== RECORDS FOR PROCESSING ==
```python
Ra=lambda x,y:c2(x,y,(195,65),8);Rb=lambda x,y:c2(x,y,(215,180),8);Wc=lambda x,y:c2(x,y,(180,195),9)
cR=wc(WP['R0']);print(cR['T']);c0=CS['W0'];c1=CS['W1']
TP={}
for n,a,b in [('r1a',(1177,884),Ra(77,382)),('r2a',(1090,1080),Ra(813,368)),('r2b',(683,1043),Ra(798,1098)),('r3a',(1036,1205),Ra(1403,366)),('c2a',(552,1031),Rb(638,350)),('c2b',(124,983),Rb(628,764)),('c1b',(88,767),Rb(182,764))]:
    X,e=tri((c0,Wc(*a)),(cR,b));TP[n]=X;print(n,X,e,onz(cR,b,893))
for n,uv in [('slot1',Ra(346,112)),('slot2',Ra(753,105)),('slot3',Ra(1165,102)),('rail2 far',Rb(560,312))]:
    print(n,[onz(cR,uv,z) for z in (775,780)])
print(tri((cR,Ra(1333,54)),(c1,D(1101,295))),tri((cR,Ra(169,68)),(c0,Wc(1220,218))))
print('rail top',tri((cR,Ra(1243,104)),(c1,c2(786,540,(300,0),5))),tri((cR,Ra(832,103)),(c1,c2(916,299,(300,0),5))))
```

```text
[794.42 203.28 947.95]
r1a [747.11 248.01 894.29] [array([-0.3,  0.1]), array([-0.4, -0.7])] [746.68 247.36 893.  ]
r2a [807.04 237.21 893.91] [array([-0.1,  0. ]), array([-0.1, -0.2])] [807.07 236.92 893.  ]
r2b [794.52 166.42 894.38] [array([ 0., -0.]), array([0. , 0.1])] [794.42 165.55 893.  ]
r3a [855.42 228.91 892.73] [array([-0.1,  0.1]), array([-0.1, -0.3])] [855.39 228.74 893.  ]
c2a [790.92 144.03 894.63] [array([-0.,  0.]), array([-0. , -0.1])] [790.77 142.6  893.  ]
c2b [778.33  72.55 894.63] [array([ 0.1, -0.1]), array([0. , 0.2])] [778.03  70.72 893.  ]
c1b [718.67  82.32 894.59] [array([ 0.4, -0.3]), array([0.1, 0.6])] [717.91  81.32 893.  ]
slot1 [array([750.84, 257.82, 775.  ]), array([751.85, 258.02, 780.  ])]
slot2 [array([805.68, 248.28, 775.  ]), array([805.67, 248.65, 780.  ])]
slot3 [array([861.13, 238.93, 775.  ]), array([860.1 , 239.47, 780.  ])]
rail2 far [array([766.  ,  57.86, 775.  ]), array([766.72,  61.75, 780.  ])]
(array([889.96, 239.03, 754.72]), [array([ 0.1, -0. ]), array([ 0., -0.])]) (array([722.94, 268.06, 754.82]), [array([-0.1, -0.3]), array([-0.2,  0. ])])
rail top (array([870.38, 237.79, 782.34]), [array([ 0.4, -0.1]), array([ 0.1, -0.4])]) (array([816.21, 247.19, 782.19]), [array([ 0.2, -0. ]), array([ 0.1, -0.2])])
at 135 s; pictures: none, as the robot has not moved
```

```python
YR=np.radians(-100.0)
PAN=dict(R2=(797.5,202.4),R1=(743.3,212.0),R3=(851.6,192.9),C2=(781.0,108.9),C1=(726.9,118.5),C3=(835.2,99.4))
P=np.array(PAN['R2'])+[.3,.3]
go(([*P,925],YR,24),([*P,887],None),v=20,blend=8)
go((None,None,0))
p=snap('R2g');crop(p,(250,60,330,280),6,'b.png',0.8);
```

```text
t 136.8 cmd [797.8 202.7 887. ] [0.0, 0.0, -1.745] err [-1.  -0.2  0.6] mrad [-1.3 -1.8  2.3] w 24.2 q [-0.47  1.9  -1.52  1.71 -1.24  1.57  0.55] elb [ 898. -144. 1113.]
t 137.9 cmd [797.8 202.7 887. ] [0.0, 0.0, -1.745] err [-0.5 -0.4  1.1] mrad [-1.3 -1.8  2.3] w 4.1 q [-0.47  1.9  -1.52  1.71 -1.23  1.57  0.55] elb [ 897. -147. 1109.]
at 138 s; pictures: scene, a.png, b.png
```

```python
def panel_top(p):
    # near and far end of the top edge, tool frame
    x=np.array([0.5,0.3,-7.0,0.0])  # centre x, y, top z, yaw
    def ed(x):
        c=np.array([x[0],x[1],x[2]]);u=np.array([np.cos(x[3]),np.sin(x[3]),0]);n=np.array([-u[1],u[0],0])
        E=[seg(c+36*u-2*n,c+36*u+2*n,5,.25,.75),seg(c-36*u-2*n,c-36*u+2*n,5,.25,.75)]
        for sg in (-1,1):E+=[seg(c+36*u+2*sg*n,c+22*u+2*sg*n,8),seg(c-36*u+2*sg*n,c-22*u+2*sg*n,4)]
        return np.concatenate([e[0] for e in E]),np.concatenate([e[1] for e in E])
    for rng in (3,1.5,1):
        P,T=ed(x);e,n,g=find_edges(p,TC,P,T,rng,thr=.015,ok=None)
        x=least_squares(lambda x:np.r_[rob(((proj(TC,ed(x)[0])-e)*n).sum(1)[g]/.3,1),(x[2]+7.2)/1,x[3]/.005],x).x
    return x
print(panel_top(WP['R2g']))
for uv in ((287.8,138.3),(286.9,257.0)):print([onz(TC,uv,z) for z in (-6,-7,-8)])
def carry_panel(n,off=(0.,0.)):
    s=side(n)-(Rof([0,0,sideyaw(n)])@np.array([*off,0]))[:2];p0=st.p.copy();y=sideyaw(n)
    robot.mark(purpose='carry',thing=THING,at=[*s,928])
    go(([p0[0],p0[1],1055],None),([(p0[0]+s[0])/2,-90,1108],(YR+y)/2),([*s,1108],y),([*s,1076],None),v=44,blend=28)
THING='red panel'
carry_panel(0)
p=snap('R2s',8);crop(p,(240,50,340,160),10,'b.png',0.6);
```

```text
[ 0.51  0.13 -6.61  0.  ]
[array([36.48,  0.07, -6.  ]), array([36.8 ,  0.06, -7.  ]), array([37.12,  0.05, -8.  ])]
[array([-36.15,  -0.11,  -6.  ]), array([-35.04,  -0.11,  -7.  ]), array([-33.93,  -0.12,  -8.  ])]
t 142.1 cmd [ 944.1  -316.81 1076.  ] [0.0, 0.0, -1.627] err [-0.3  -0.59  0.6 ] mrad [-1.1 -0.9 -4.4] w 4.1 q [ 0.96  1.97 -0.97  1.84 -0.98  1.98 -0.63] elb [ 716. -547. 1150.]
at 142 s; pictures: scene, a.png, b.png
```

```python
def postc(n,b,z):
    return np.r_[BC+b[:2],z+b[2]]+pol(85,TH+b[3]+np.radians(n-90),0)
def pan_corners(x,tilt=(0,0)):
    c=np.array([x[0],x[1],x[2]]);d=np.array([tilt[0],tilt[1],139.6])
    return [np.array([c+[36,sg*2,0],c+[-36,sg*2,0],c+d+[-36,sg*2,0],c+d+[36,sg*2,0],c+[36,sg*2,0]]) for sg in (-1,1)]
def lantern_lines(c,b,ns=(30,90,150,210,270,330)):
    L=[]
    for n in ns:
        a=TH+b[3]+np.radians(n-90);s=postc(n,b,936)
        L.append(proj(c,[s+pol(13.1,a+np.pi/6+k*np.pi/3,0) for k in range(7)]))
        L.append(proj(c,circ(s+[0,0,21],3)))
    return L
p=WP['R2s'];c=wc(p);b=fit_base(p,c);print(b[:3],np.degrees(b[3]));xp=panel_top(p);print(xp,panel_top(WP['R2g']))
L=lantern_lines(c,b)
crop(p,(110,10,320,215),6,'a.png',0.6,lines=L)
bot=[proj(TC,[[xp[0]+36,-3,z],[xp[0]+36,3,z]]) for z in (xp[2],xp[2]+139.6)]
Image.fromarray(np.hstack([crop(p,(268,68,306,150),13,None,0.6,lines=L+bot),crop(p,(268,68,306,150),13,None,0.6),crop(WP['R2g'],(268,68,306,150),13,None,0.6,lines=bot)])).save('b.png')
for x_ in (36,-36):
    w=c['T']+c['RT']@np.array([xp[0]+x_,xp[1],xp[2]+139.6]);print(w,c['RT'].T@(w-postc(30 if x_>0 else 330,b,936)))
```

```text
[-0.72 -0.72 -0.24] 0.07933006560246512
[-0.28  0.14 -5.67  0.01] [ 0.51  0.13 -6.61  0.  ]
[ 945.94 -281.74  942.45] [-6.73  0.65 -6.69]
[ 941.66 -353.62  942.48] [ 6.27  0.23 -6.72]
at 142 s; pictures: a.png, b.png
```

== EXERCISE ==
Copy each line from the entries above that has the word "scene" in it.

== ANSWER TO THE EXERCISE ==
at 138 s; pictures: scene, a.png, b.png
at 142 s; pictures: scene, a.png, b.png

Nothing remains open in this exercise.